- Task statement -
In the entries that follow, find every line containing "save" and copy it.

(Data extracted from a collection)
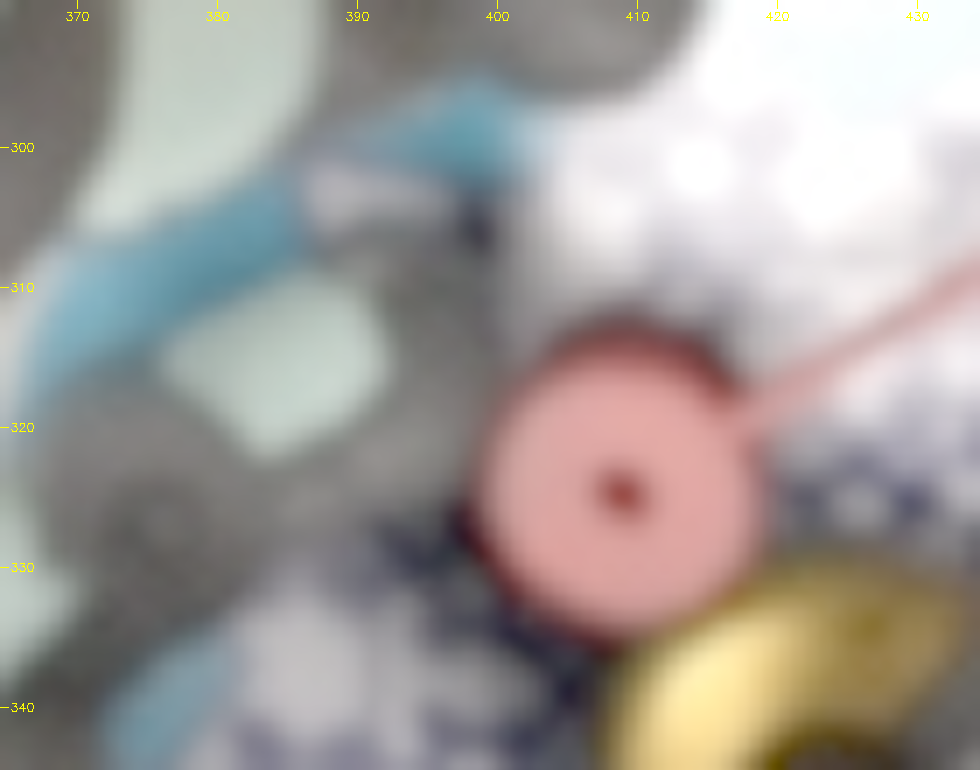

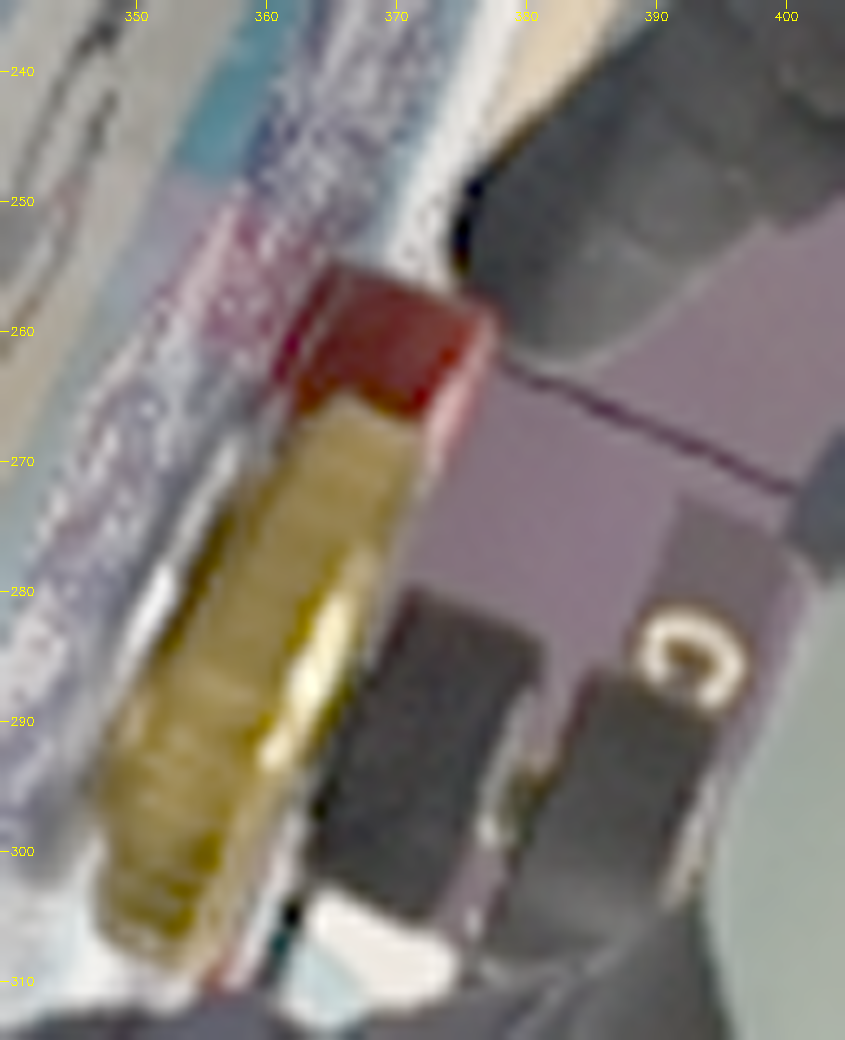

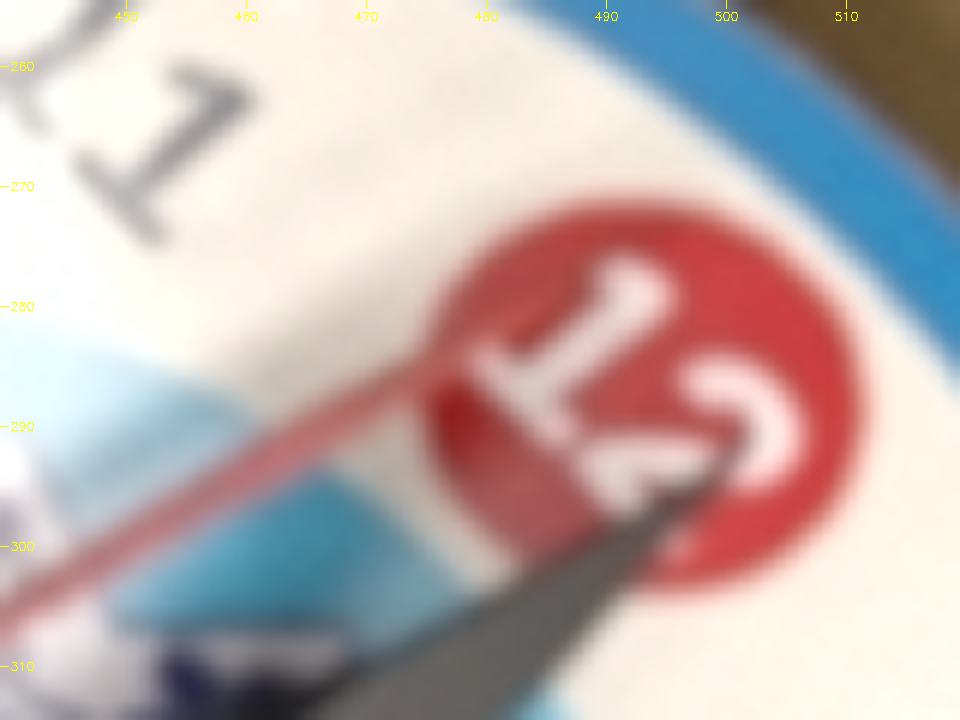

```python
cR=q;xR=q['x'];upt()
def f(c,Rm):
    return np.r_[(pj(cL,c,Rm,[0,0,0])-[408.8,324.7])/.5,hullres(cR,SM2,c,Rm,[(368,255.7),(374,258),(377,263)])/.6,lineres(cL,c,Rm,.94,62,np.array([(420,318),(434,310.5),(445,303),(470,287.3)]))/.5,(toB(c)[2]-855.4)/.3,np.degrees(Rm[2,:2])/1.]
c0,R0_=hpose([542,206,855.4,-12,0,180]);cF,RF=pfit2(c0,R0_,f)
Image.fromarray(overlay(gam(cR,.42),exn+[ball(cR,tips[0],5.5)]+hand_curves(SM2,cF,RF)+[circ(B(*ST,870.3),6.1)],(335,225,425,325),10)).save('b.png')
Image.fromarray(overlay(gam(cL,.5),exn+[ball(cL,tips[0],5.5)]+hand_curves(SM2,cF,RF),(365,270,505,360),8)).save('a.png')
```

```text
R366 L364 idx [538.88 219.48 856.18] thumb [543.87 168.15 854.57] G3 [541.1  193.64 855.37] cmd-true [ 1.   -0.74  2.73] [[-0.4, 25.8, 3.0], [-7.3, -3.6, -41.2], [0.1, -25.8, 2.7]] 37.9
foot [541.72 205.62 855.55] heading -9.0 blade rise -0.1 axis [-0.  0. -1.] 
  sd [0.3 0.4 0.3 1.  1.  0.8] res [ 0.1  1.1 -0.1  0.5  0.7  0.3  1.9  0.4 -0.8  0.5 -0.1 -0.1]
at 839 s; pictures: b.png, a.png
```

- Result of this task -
Image.fromarray(overlay(gam(cR,.42),exn+[ball(cR,tips[0],5.5)]+hand_curves(SM2,cF,RF)+[circ(B(*ST,870.3),6.1)],(335,225,425,325),10)).save('b.png')
Image.fromarray(overlay(gam(cL,.5),exn+[ball(cL,tips[0],5.5)]+hand_curves(SM2,cF,RF),(365,270,505,360),8)).save('a.png')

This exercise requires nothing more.